I looked him directly in the eyes and he held my stare, then nodded as if to say, “OK, me darlin’, time to move on.” I shook my head and indeed ‘moved on’ to the lay eucharistic minister who held out the communion cup. 
   All thoughts of the dark-haired priest vanished as I contemplated those ancient, intelligent, all-knowing and obviously Irish eyes. As I returned to my seat, I wondered just how old he really was. Quickly admonishing myself for lack of piety and intense curiosity of things, I followed the remainder of the Mass more reverently.  
   At the end of the last hymn, though, I strained again to catch a closer glimpse of the “younger” priest in the recessional. But once again the view was blocked. Thinking I might see him outside on the porch as he greeted worshipers, I made my way through the vestibule and out the main doors only to find myself at the end of the line leading directly to the older priest. The taller cleric was nearby, but his back was to me. He was surrounded by a crowd of obviously admiring and adoring parishioners, mostly women.

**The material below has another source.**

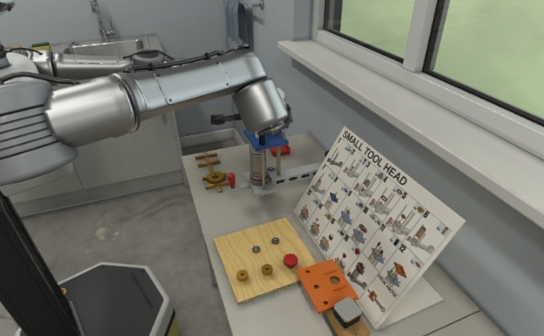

I sighed and focused my attention on where I was. 
“Margaret Grant,” I said smiling when it was finally my turn to shake the old priest’s hand. “Newly arrived from Dallas.”

 
“Well, then, an’ I’m Monsignor Fitzpatrick. From Dallas, is it now? Ya wouldn’t be knowing me good friend Father Joseph Turner, now would ya?” he asked with a wink. 

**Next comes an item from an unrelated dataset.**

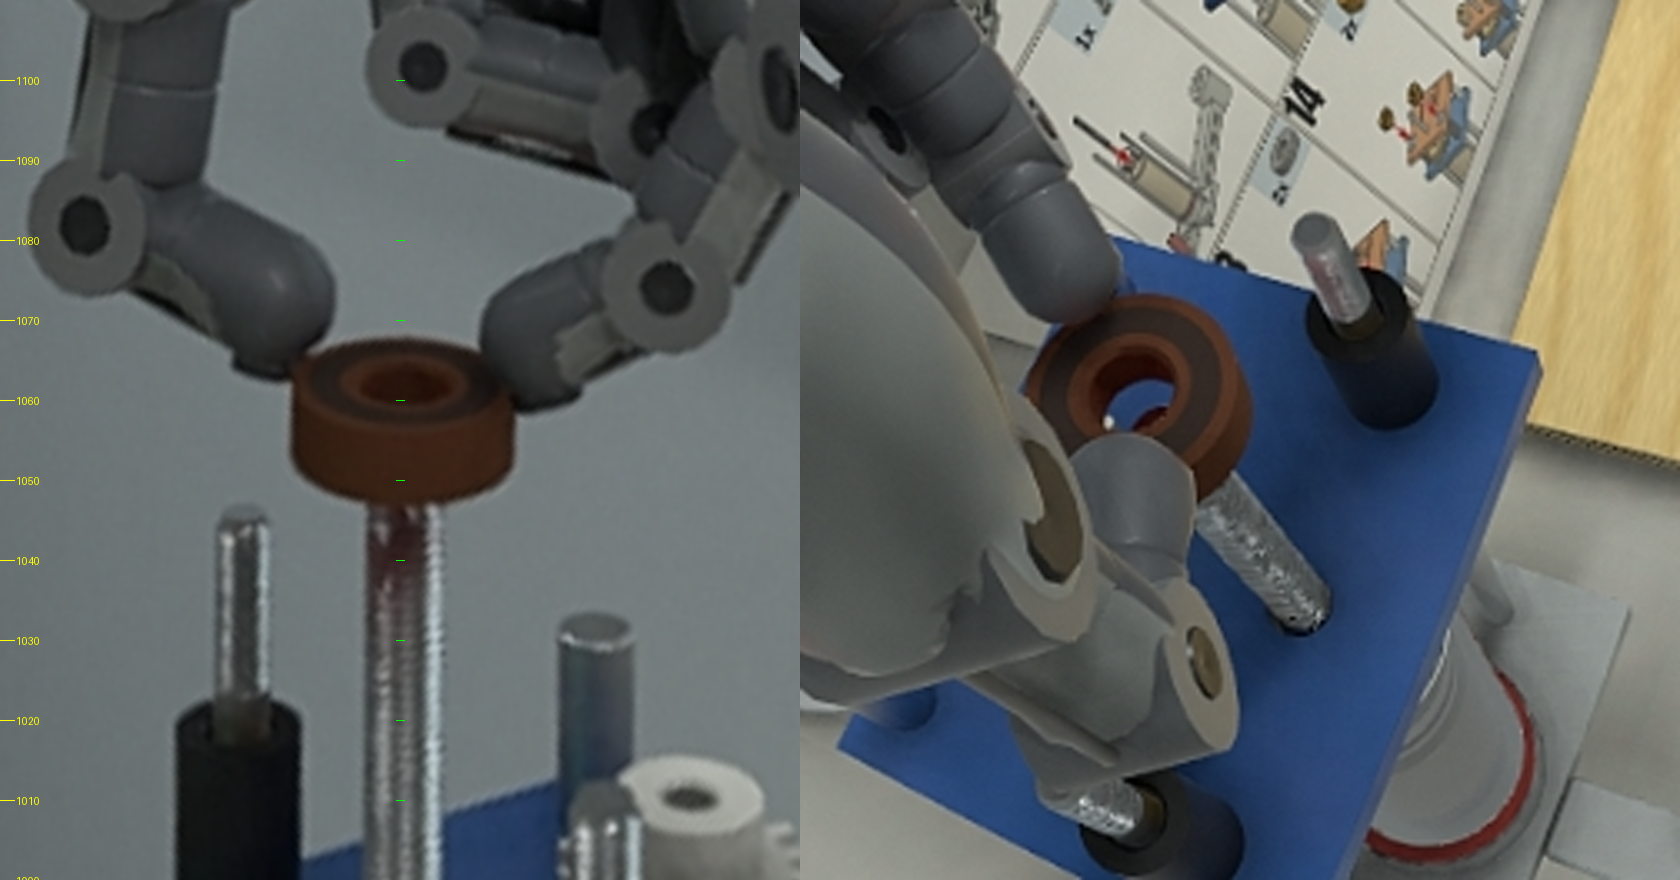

  “Monsignor Joseph?” I replied with surprise. “From Saint Mary’s parish? Why yes. He’s a dear friend.”

 
“Well, now, an, didn’t ’e call me up just da other week ta be on da lookout fer ya. And here ya be. Welcome ta Saint Elizabeth’s. I hope ya will be comfortable ’ere.”
  “Why, yes.” I was slightly flustered at this unexpected connection to my past life. “I, um, I  enjoyed the homily very much,” I stammered, remembering too late he wasn’t the one who should receive the compliment.

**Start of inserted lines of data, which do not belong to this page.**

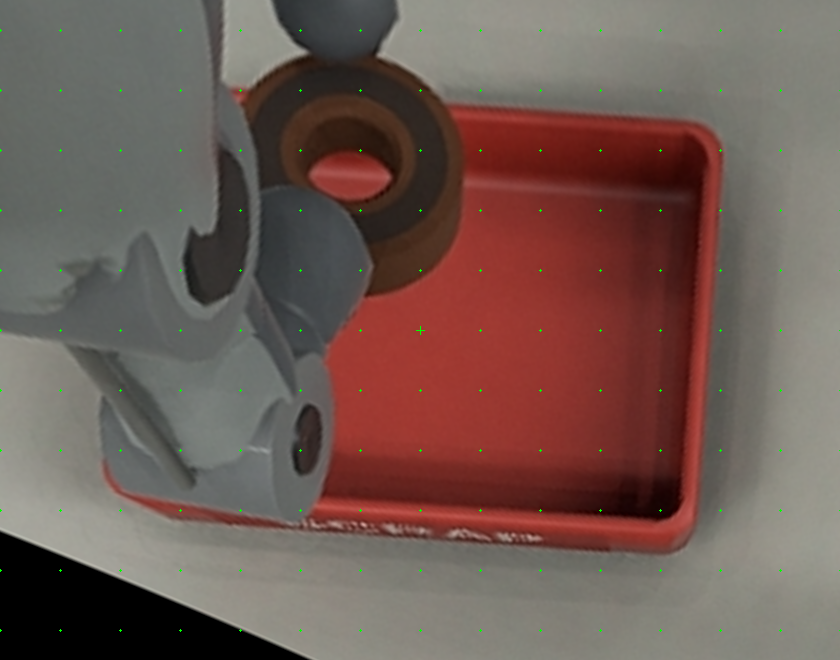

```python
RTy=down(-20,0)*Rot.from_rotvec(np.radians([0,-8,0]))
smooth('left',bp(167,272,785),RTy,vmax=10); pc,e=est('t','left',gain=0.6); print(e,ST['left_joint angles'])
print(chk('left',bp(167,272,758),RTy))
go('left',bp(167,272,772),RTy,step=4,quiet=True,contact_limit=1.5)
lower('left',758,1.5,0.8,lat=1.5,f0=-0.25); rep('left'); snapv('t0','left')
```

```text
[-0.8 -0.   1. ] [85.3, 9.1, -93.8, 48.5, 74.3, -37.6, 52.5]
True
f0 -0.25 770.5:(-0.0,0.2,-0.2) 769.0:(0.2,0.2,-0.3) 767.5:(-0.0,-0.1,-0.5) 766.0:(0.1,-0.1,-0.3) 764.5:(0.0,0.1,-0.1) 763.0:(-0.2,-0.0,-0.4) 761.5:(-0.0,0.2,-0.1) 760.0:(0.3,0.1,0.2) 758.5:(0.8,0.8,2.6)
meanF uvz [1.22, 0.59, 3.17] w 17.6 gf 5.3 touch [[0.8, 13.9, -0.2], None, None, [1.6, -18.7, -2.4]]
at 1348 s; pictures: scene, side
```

  “Oh, aye. Father Murphy talks a great lesson on da scriptures, ’e does. Couldn’t do without ’em here a’ tall. Not a’ tall. Been ’ere giving good sermons an’ serving da parish goin’ on ’bout fifteen years now. Good priest, hard worker. Lucky ta have him as me assistant.”
  “Your assistant?” I said, still stammering. Most priests were long retired by the age of 70, and Monsignor Fitzpatrick had to be 90 if he was a day.
  “Oh, yes, meself’s the pastor of Saint Elizabeth’s. Been here since yon cornerstone was laid at da old chapel some 60 odd years back.” He gestured across the courtyard to the small chapel now attached to classrooms.  “This is me home, but da parish, don’t ye know, has gotten so grand, thanks be to God, dat I had to take on a little help. And de Bishop asked me to be kind to young Father Murphy, there.” He inclined his head toward the other priest.  “So I humor ‘em by letting ’em do much of da legwork— and da homilies. He doesn’ like ta be idle, as day say. So, I pretty much let ’em run da place, but ’tis meself who’s really da boss.”  He winked conspiratorially as he gave me a direct look. “E’er seen da movie Going My Way?”
   Delighted, I looked again at Father Murphy’s back, noticing the crowd around him had dispersed and he was making his way back into the church.
   “There now,” said Monsignor Fitzpatrick. I quickly turned my attention back to him. “I hope ta be seein’ ya again soon, Mrs. Margaret Grant?” 
  “Thank you, Father. You will, you will.” I glanced once more at the church, looked at my watch and hurried to my car, thinking I probably might not be the first to arrive for brunch after all.